Паутов хлопнул дверью. Федя подошел ко мне:

— Как думаешь, Андрюх? Почему маньяк убил в этот раз в квартире? И убитая — тетя вроде взрослая, не девушка уже.

— Хрен его знает, Погодин.

— Там… Это… Не знаю, как сказать. Наши Трошкина притащили в отдел.

— Зачем? — спросил я, хотя прекрасно знал, зачем.

— Они когда на фабрике опрос проводили, люди сказали, что он за убитой увивался. Смотрел на нее с вожделением. Ходил хвостиком. Это же про него ты рассказывал, что он за начальницей бегает? Стали его спрашивать, что да как, а он ничего не говорит, только рыдает. Думаешь, это он, Андрей?.. Илья же не такой. Я его знаю недавно, но сразу видно, что на убийство он не способен. Или да?

— Бл*ть! — я с остервенением потер глаза, будто хотел проснуться.

Но это не сон, Зверева мертва. Зина мертва. Они работали вместе. Далеко ходить не надо, чтобы понять, что убийца их обеих знал и, скорее всего, работал вместе с ними. Черт! Илья…. Если это ты, я тебя убью…

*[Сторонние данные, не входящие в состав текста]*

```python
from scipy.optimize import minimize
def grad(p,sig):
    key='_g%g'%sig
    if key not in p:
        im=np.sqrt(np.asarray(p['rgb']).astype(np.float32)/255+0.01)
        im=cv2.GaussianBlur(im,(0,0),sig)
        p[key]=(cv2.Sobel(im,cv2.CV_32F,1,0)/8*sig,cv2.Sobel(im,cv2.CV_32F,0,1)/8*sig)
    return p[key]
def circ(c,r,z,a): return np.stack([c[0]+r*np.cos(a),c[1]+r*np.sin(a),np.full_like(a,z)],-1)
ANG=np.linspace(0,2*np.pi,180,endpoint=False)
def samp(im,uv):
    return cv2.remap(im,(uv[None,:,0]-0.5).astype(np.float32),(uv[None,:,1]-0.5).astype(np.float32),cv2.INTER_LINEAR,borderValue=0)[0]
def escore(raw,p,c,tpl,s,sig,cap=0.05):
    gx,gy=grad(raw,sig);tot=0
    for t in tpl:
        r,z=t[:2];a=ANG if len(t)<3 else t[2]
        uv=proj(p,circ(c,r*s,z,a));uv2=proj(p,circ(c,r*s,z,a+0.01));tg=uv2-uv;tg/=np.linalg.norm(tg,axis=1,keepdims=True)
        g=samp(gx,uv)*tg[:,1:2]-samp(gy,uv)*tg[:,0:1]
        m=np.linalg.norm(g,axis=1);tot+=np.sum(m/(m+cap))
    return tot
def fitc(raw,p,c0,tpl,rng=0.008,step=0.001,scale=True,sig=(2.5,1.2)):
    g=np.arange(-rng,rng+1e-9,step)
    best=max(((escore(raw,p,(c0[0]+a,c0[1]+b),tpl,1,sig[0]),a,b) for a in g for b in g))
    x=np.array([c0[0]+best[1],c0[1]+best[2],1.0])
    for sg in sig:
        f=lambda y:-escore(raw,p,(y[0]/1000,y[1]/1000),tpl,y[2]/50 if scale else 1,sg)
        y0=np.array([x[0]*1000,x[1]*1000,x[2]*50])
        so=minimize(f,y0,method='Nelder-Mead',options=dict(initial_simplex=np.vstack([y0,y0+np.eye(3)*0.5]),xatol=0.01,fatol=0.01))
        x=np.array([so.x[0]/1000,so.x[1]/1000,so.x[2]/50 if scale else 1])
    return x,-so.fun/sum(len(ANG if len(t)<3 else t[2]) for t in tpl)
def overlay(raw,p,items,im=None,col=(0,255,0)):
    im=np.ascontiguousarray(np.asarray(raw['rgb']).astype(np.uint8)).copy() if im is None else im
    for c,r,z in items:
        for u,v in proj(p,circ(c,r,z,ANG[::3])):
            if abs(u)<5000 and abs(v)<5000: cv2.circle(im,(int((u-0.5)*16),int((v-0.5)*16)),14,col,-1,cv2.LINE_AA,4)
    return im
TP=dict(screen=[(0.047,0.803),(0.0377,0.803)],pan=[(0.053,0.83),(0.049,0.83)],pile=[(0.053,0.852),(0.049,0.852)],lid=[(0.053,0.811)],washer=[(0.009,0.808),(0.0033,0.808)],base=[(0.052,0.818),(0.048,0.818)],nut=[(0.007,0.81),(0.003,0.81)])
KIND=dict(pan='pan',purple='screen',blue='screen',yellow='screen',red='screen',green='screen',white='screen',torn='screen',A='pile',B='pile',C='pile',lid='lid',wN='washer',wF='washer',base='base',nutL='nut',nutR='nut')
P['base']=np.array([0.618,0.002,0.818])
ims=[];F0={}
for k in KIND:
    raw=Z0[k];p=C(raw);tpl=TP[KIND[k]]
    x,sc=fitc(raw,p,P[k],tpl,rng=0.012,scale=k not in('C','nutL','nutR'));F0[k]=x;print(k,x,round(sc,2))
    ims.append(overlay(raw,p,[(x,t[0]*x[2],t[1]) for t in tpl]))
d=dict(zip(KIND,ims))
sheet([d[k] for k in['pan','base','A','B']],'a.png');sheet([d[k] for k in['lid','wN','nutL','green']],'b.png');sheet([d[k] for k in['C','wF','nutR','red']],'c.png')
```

Заметив мою бледность, Федя проговорил:

— Не переживай, Андрюх. Приедут москвичи и разберутся. Там, говорят, лучшую команду собрали. Ту самую, что по Мосгазу работала.

— Ага, разберутся. Не всегда, Федя у нас в Союзе приговоренные осуждены за свои делишки. Ошибочки бывают сплошь и рядом.

— Да ты что? Думаешь расстреливали невиновных? Не может быть.

Федя буквально с лица спал, будто я про его родного отца что-то нехорошее говорил.

— Не думаю, а знаю. Никто этого афишировать не будет. Расстреляли по-тихому, не он оказался. Следующий пошел… Всегда так было и долго еще будет.

— Ты что такое говоришь? Не было такого!

— Эх, Федя. Как бы я хотел в это верить. Не буду спорить. А ты что пришел-то? Про Илью рассказать? Спасибо, что предупредил.